Because the Brewers had faded from the postseason picture by the time he set the record, Lucroy called the moment bittersweet.
"I wish I would have had a bad year and we went all the way to the World Series," he said. "That's the kind of guy I am. That's what I wish could have happened. Obviously, it didn't happen that way."
2. Thumbs down
Braun played 135 games in 2014 and posted career lows across the board, with a .266 batting average, .324 on-base percentage, .453 slugging percentage and .777 OPS. The problem was an inflamed nerve near the base of his right thumb, which for the past two years has forced the 2011 NL MVP and 2012 runner-up to alter his mechanics, sapping his power. Braun, who said he deserved much of the blame for the Brewers' end-of-season collapse, underwent a surgical procedure on Oct. 2 aimed at eliminating the problem. He reported the day before Thanksgiving that the pain was gone.

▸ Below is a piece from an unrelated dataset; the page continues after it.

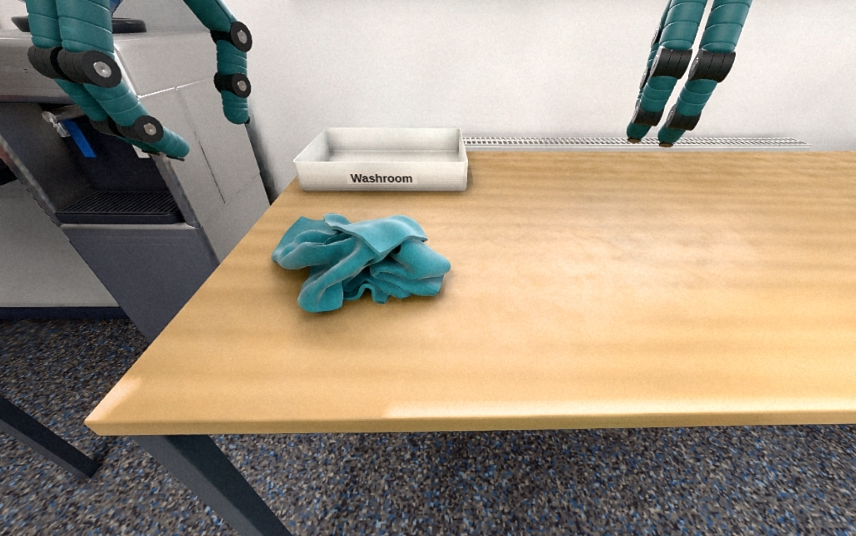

"I said it last year a few times, I really believe if I was anywhere near healthy, the season ends up differently," Braun said. "Hopefully, this thing continues to feel good like it does right now, and I can get back to being one of the best players in the league."
Much rides on him doing so. Braun will earn $12 million in 2015 before a five-year, $105 million extension kicks in beginning with the 2016 season.
1. Free falling
The Brewers lost 22 of their final 31 games to fall from first place and, according to STATS LLC, became only the fifth team since the divisional era began in 1969 to spend at least 150 days in first place, yet miss the playoffs. The others were the '69 Cubs, 2007 Mets, '08 D-backs and '09 Tigers. Those other four teams finished in second place, but the Brewers -- who spent exactly 150 days atop the NL Central, including every day from April 5-Aug. 31 before dropping from the top spot with a Labor Day loss at Wrigley Field -- finished third behind the postseason-bound Cardinals and Pirates. During the season's final weekend, Attanasio made clear his disappointment, saying, "they're better than this and they didn't show it."
Players shared that sentiment.
"I don't know what happened," Lucroy said. "Just, we had a lot of things go wrong at the same time. Guys started slumping all at the same time, and we couldn't quite get it back rolling again. Those prolonged slumps are what beat us."